Старец Силуан Афонский
Шрифт:
Целомудрие, как показывает и самое слово, понимается как целостность или полнота мудрости. В Церкви с ним связано представление не только преодоления плотского влечения и вообще «комплекса плоти» и в этом смысле «победы над естеством», но и достижение совокупности совершенств, свойственных мудрости, что выльется в постоянное пребывание в Боге «всем умом, всем сердцем». В своем более полном осуществлении подвиг целомудрия восстанавливает девственное состояние человека по духу, не изменяя факта потери девства по телу.

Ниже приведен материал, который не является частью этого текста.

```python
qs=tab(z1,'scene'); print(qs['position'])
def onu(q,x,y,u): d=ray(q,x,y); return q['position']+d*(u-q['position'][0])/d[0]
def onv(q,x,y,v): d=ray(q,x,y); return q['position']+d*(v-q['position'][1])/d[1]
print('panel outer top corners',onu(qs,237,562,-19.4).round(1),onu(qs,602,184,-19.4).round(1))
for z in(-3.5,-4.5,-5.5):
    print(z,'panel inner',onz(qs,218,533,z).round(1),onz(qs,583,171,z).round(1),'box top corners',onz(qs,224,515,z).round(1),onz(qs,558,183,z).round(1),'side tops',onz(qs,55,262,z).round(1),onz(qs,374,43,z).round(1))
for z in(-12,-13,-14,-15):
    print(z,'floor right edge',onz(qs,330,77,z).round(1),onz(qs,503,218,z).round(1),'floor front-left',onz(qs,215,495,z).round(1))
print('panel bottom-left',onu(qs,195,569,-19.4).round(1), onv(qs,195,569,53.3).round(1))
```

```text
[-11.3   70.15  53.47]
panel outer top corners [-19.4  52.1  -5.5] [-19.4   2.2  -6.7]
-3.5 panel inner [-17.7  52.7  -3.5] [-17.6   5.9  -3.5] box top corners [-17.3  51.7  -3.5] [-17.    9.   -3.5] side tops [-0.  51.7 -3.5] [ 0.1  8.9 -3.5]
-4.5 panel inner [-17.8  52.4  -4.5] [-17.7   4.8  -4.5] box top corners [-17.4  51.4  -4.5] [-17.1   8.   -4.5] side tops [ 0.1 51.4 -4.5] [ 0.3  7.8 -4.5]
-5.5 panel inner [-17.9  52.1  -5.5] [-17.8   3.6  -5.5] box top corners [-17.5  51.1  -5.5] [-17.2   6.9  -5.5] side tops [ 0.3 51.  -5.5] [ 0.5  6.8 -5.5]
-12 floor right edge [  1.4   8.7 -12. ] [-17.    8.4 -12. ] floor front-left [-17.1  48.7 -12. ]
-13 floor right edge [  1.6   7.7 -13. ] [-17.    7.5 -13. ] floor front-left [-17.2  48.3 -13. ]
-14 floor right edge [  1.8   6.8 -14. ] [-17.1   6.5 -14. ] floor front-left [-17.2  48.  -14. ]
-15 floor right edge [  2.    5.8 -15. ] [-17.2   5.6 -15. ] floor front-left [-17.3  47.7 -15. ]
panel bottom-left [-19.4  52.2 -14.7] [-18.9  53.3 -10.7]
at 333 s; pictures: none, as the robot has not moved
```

Девство же подлинное Святыми Отцами определяется как состояние вышеестественное. В своей совершенной форме оно понимается как непрерывное пребывание в божественной любви, как осуществление заповеди Христа — любить Бога «всем сердцем, всем умом, всей душой, всею крепостью». При свете этого критерия, всякое отступление ума и сердца от любви Божией рассматриваются, как «духовное прелюбодеяние», т. е. преступление против любви.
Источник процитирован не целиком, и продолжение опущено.